Game Over? – The Economics of Video Game Death

My father, being a casual video game player, will occasionally spectate my endeavors into virtual realms.  Being interested in game design he will on occasion comment on my game, usually ridiculing it and very rarely praising it.  One particular gripe that he has had with many games is in the respawn function in which your character can die and then continue the game.  Compared to the arcade games that he would have played back in the 80s, the consequences of failure or death in a video game is no longer a simple and blunt GAME OVER.  Players are just slapped on the wrist with a loading screen and then plopped back perhaps a few steps.  Essentially, games with narratives are just models of plots in which the players provide some of the exogenous variables as I discussed in my article on Economics and Plot Vol 3.  Various models of death have significant impacts of both artistic importance and in the construction of a solid game without plot holes.  

 

To start we could categorize game death models into two categories.  The first being permadeath, and the second being some sort of respawn.  Permadeath would entail that once the game has decided that you have died, then the game ends and you must start over from the beginning.  This would be similar to the arcade games of my father’s era.  A respawn would not make the player begin the game again, but would bring the player back at some checkpoint or when they last saved.  Most games today function this way.  Perhaps because most games are in the home rather than a quarter a play.  Respawns can be brought down to two additional categories as well.  One being the in-game universe respawn and the other being the out of universe respawn.  In-universe respawns give an explanation in the story of why the player can continue playing after death.  Out of universe respawns merely let the player continue from a checkpoint or their last save.  There are of course some games that fall in between these respawns and permadeath, so they are not all-encompassing.  Some examples would be Super Mario Bros. and Contra where they have a respawn model until the player runs out of lives.  The permadeath model is fairly self-explanatory and now mostly out of date so I will focus on the respawn model.  
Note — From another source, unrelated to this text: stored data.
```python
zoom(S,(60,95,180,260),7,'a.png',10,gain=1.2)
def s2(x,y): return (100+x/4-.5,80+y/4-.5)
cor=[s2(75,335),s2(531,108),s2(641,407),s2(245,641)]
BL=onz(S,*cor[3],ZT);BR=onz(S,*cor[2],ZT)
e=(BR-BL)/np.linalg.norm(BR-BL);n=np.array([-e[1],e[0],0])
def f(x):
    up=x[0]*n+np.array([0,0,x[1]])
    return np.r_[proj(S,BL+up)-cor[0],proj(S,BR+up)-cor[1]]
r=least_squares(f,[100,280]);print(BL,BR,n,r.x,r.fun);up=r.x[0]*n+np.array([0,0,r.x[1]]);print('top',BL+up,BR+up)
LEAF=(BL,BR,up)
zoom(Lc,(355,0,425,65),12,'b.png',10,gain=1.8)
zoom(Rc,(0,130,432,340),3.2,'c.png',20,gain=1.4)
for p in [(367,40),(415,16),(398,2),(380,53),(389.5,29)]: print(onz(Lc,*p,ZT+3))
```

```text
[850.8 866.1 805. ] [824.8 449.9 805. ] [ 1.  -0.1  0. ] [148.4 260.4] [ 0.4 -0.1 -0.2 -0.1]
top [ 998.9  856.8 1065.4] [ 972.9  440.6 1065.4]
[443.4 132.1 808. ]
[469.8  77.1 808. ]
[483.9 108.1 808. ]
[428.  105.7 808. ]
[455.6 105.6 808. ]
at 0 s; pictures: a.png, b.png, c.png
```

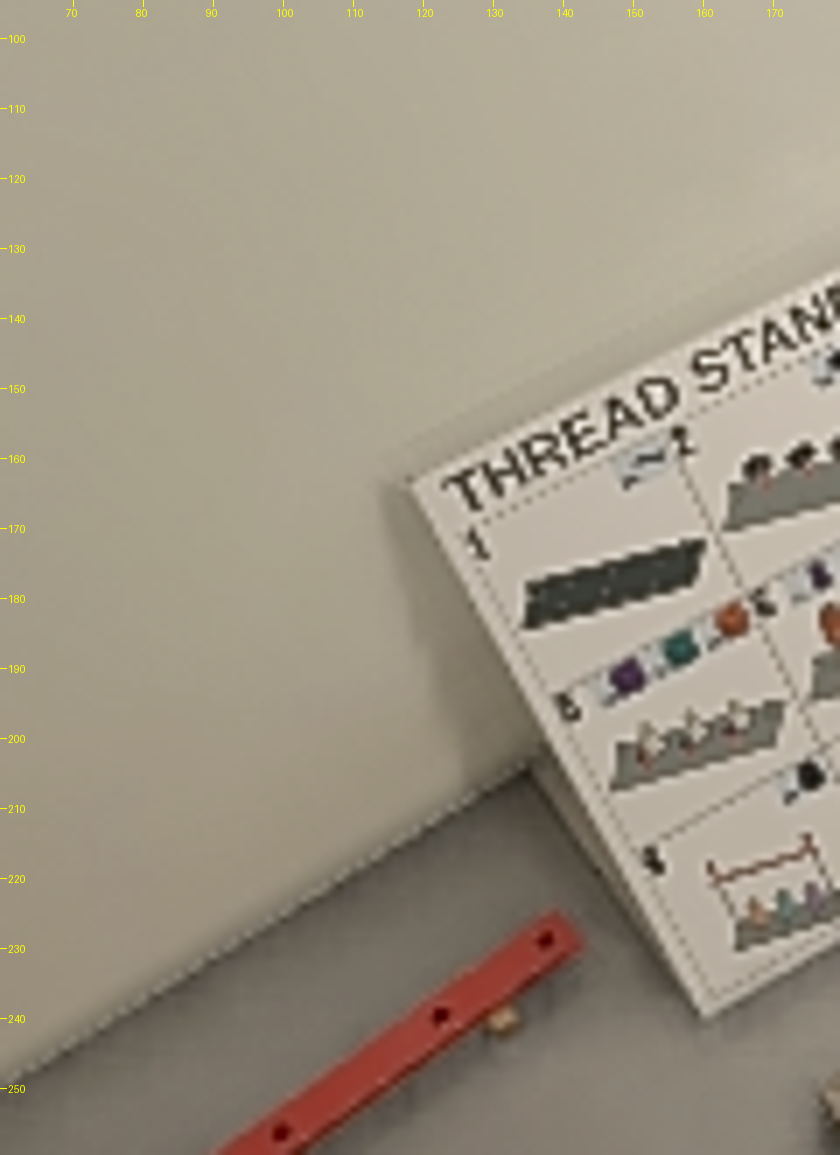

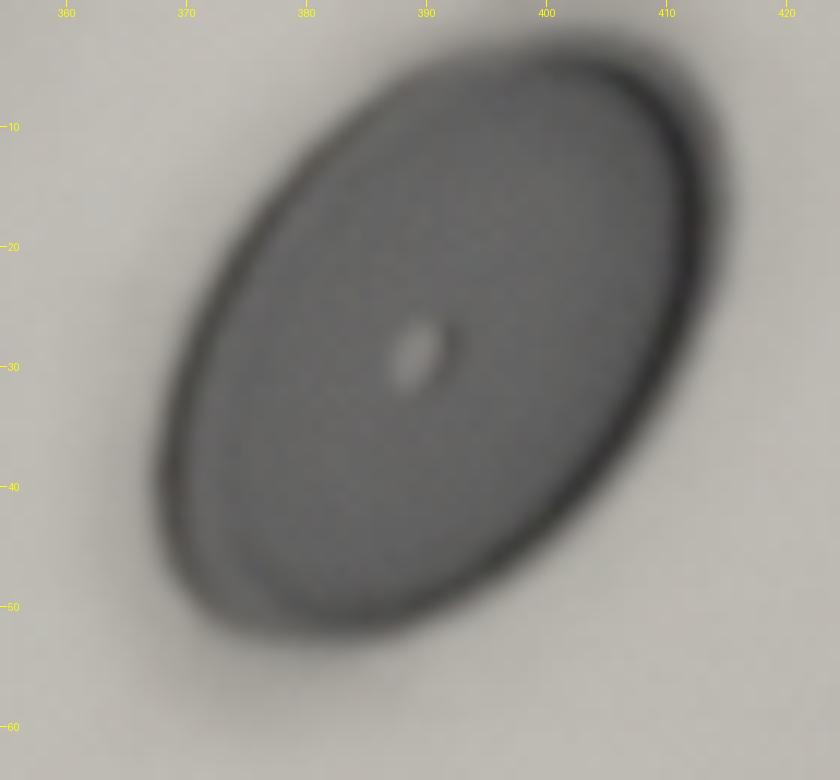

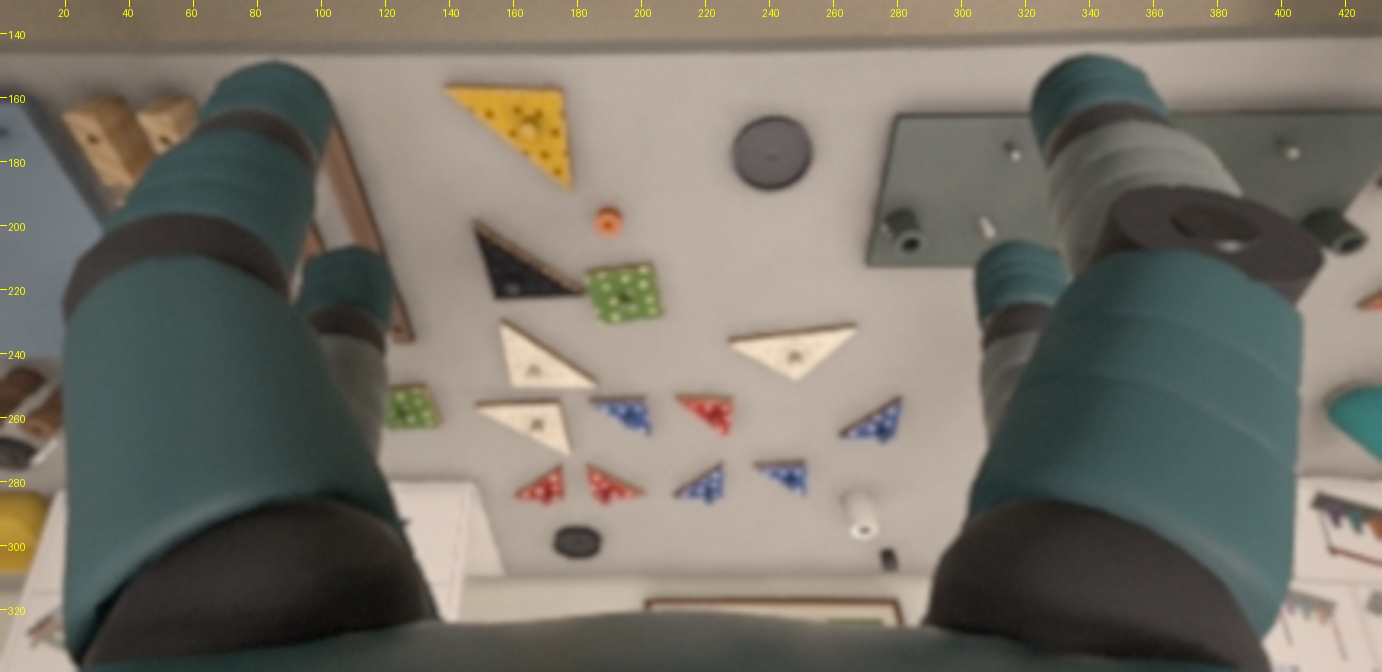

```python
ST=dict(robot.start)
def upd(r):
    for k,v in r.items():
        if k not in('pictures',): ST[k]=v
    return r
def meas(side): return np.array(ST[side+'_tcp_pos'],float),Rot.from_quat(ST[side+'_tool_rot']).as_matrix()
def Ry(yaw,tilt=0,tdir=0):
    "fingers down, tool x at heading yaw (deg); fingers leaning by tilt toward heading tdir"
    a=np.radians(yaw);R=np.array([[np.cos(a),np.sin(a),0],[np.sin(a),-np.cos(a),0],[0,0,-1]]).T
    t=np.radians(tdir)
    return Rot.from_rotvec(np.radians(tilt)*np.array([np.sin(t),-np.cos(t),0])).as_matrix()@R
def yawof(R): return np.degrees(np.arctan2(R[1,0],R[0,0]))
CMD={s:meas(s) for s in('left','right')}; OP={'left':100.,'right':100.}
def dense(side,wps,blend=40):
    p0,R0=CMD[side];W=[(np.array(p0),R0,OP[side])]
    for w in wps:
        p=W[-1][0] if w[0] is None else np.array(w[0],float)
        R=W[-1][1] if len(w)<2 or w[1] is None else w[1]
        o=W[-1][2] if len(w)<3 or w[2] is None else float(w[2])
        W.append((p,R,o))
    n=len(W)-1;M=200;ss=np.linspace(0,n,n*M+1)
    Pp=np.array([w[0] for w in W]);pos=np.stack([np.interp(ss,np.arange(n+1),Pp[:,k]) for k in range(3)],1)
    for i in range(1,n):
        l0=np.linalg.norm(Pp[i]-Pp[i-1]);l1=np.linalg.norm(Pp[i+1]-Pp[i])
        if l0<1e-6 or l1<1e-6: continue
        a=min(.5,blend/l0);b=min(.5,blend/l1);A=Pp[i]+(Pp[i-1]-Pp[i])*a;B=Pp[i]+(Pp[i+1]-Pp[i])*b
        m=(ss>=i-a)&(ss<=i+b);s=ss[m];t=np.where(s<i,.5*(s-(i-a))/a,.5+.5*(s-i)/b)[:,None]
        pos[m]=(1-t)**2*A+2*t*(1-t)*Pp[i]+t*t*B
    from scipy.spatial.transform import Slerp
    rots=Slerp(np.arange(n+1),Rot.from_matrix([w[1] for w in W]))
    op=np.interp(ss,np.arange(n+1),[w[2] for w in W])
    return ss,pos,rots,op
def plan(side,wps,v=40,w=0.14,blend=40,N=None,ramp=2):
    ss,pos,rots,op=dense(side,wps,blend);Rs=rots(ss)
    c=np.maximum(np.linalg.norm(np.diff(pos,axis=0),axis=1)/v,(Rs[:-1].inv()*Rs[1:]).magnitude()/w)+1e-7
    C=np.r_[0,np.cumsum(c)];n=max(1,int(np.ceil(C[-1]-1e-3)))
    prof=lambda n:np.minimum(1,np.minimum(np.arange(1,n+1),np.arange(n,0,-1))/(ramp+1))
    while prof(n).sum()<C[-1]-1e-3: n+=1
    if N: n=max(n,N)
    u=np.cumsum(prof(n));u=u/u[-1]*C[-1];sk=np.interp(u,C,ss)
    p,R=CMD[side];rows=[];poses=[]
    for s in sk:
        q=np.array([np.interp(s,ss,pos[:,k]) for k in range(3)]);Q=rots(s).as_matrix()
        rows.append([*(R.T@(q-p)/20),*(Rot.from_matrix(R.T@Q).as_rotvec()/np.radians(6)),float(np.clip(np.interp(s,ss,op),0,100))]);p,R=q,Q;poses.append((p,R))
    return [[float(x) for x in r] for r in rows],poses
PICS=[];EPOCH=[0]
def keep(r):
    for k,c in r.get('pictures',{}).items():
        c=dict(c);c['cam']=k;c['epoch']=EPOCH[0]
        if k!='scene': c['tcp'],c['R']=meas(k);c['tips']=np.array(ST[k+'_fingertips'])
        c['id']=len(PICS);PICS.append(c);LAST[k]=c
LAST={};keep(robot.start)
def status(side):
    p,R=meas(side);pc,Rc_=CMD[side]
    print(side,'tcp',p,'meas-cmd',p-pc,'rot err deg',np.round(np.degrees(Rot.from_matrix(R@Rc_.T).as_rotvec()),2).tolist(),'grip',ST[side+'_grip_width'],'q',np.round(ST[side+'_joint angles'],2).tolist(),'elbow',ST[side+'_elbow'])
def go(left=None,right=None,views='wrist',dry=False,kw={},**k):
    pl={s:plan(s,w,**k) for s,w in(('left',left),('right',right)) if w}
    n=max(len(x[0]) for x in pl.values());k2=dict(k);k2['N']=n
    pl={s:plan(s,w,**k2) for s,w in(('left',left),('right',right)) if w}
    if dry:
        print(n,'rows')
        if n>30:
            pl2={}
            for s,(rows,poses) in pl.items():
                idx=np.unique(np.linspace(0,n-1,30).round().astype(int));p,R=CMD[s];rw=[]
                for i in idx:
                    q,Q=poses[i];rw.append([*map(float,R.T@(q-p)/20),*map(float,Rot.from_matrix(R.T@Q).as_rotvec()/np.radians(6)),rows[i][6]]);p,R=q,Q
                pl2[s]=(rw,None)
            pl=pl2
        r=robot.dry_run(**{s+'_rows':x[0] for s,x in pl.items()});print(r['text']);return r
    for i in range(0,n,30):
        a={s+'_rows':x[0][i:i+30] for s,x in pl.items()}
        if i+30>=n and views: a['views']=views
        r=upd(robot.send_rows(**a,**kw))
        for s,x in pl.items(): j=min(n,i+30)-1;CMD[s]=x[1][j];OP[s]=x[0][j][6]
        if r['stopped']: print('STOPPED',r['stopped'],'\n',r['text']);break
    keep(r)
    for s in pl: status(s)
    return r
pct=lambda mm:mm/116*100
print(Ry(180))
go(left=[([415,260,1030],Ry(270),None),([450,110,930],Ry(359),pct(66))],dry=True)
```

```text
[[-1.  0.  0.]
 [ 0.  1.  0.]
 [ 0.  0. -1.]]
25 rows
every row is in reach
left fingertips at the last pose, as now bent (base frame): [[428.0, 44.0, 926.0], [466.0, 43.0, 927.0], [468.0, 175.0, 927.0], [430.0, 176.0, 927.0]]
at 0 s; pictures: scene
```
One of the most important features of any game is the separation of knowledge between the player and the character they are meant to represent.  Both Skyrim and Diablo have respawn models.  In Skyrim, the player respawns at the last save.  In Diablo, the player respawns at the last town (checkpoint).  If a player is in a Skyrim dungeon and dies, they will now replay the area on the path to their quest between the save and the location of death.  Since the path will be the exact same that was just experienced, the player then has knowledge that the character does not lead them to make decisions that would disrupt the coherence of the plot, damaging both the player’s experience and the artistic integrity of the game.  In Diablo (or my preferred clone, Path of Exile) each dungeon or area is randomly generated every time that the player goes through.  If the player dies and re-enters the zone, the player and character have the same amount of information with roughly the same difficulty.  If the player is meant to represent the choices of the character then their knowledge must match to allow the game to maintain a coherent series of events.  

 

Subsequently, it becomes quite difficult for the game designer to construct a story that surrounds their death model.  The Skyrim or “Last Save” model can be copied into most stories quite easily, but the Diablo model might be quite difficult.  A game I have found to have a quite good integration of the death model and the lore is the MOBA SMITE.  In Smite, you play as one of the gods of ancient mythology battling it out over various eternal battlegrounds.  When you die, there is a penalty period depending on the strength of your character, and then you respawn at your team’s base.  This makes total sense in the context of deities fighting with one another as they are presumed to be immortal.  The epic saga Bioshock respawns the character in a nearby Vita-Chamber which were apparently reincarnation tools used by the crazed residents of Rapture. However, you still lose the bullets that you used before you died, so there really is no complete do-overs.  The popular FPS Counterstrike also takes a hard line as opposed to its
counterpart Call of Duty in that a death is a death.  There are no respawns until the next round.  This has led to Counterstrike having a much more respected competitive community than COD, but that might have to do with the target demographic for both games.

 

In conclusion, video games, like any other narrative art form, is to some degree subject to economic law.  The player-character dichotomy can likely be further studied and the split is almost reminiscent of the classic problem of mind-body interaction that plagued the modern philosophers.  However, in this case, it becomes a problem that the mind knows more than the body ever experienced, and can reincarnate itself after the body has already died.  Spooky.  The death problem and other player-character problems hopefully will inspire game designers in the future to get ever more creative with their stories and break new ground in the art form of the future.